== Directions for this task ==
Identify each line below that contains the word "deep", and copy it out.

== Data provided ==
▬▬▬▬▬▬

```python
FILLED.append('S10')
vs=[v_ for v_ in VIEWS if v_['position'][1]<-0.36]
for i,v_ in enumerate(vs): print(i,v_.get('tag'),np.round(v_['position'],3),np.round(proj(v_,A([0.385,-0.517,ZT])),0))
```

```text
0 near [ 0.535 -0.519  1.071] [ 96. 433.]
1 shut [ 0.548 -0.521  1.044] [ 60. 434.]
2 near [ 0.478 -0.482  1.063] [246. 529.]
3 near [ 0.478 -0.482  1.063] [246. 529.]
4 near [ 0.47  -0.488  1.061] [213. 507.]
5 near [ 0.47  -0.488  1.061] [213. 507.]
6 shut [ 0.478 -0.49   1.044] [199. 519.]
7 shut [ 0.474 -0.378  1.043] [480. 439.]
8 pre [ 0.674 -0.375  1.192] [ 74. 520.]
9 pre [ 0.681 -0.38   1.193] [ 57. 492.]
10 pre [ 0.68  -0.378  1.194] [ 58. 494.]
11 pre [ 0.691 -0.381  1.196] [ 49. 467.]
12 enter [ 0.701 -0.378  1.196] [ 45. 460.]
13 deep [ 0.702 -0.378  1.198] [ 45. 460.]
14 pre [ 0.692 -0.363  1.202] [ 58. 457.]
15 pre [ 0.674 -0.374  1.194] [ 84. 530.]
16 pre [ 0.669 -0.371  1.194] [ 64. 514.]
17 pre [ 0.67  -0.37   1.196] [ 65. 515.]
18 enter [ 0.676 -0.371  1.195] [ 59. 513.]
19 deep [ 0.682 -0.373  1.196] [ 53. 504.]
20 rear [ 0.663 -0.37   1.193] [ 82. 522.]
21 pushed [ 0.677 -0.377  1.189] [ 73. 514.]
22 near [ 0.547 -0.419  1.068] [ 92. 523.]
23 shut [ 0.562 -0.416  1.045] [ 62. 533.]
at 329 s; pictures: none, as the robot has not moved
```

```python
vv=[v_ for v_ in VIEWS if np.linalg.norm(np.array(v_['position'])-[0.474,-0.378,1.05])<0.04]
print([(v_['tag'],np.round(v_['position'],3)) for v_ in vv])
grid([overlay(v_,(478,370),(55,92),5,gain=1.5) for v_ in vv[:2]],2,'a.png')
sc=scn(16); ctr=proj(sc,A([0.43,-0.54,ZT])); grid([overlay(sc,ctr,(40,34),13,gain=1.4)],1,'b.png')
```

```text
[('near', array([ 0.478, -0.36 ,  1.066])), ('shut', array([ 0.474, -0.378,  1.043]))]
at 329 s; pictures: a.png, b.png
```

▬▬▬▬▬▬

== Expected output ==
13 deep [ 0.702 -0.378  1.198] [ 45. 460.]
19 deep [ 0.682 -0.373  1.196] [ 53. 504.]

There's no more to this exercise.